2015-05-03 Thread Lennart Poettering
On Thu, 30.04.15 15:42, Alban Crequy (al...@endocode.com) wrote:

  systemd-nspawn nowadays mounts all hierarchies into the container, but
  mounts all controller hierarchies read-only, and of the name=systemd
  hierarchy mounts everything read-only, except the subtree the
  container is allowed to manage. That way only the cgroup tree the
  container needs access to is writable to it. That solution however
  does not hide the cgroup tree. A process running inside the container
  can still go an explore the tree and its attributes. However, all
  other groups will appear empty to it, since processes not in the
  container PID namespaces will be suppressed when reading the member
  process list.
 
 To sum up what systemd-nspawn is currently mounting in the container:
 - /sys/fs/cgroup/systemd/  --  mounted RO
 - /sys/fs/cgroup/systemd/machine.slice/machine-xxx.scope/  -- mounted RW
 - /sys/fs/cgroup/cpu,cpuacct/  --  mounted RO
 - etc. for other cgroup hierarchies  --  mounted RO

Correct.

 In order to let systemd in the container restrict cpu, memory, etc. on
 some of its services (see manpage systemd.resource-control(5)), rkt
 would like systemd-nspawn to mount a subtree of some hierarchy
 (cpu,cpuacct, memory) in read-write mode.

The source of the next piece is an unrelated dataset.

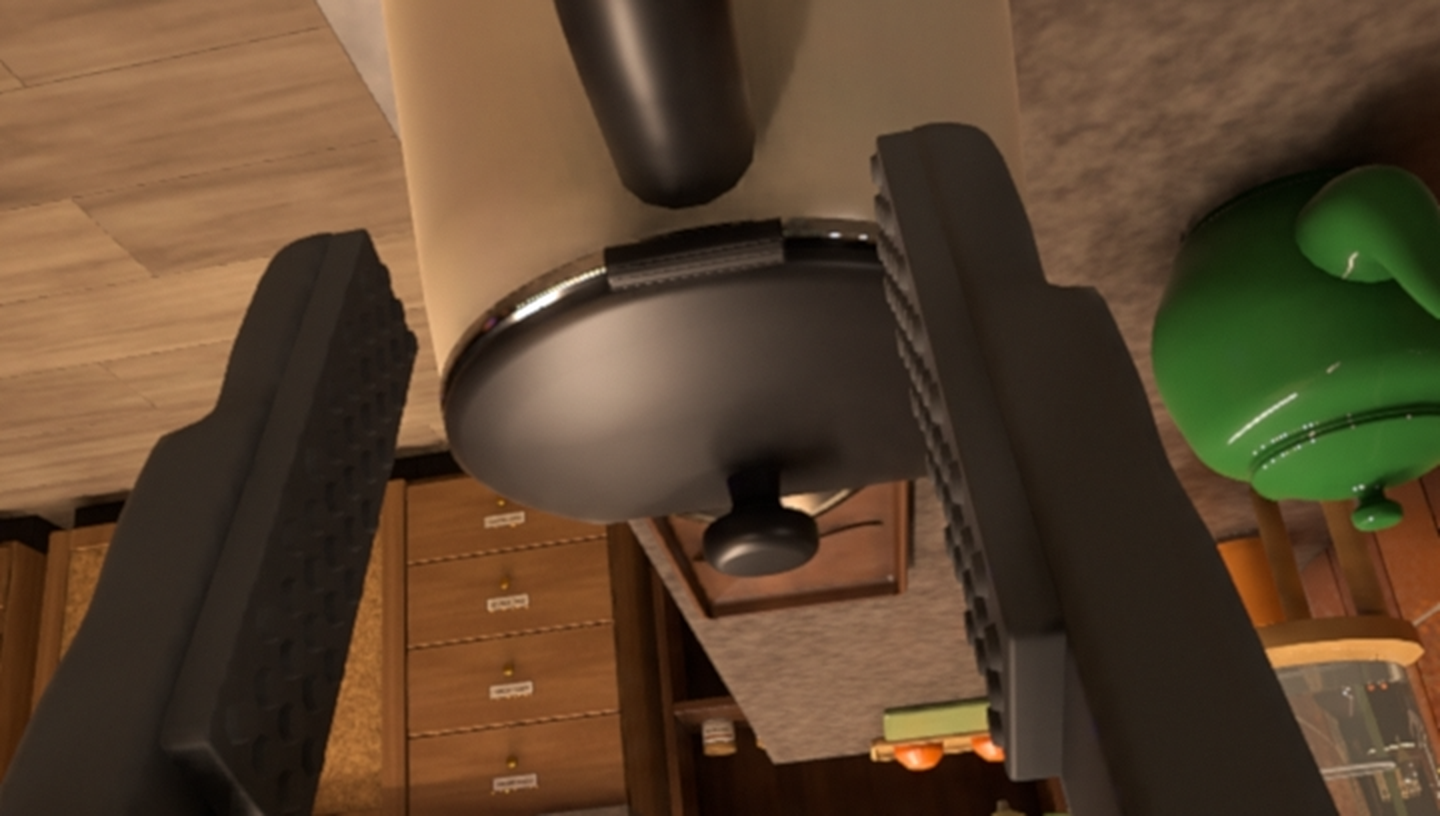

That's really not a safe thing to do right now... the kernel isn't
ready for this, as cgroups access is an all-or-nothing thing
currently: if you have access to a cgroup and cane creat child cgroups
in it you have access to *all* attributes you like, the dangerous ones
as well as the not so dangerous ones.

 Is there any issues with changing the systemd-nspawn mounts in the
 following way:
 - /sys/fs/cgroup/systemd/  --  mounted RO
 - /sys/fs/cgroup/systemd/machine.slice/machine-xxx.scope/  -- mounted RW
 - /sys/fs/cgroup/cpu,cpuacct/  --  mounted RO
 - /sys/fs/cgroup/cpu,cpuacct/machine.slice/machine-xxx.scope/  -- mounted RW
 - etc. for other cgroup hierarchies.
 
 Iago wrote two experimental patches on systemd-nspawn to try that and
 it worked. Delegate=yes was enabled in systemd-nspawn in order to test
 this:
 https://github.com/endocode/systemd/commits/iaguis/delegate
 
 But I would like to know what is missing to make this safe (or if it
 is already safe to do).

Well, nspawn does actually not make any guarantees about security
currently. Since we pass CAP_SYS_ADMIN by default to the contaienrs
people can mount whatever they want and remount things freely from
within. Hence, opening this up would not make things much worse.

That said, I am a bit concerned about opening this up by default. Even
though containers are insecure we should try to be safe wherever we
can if it doesn't affect usability too much. 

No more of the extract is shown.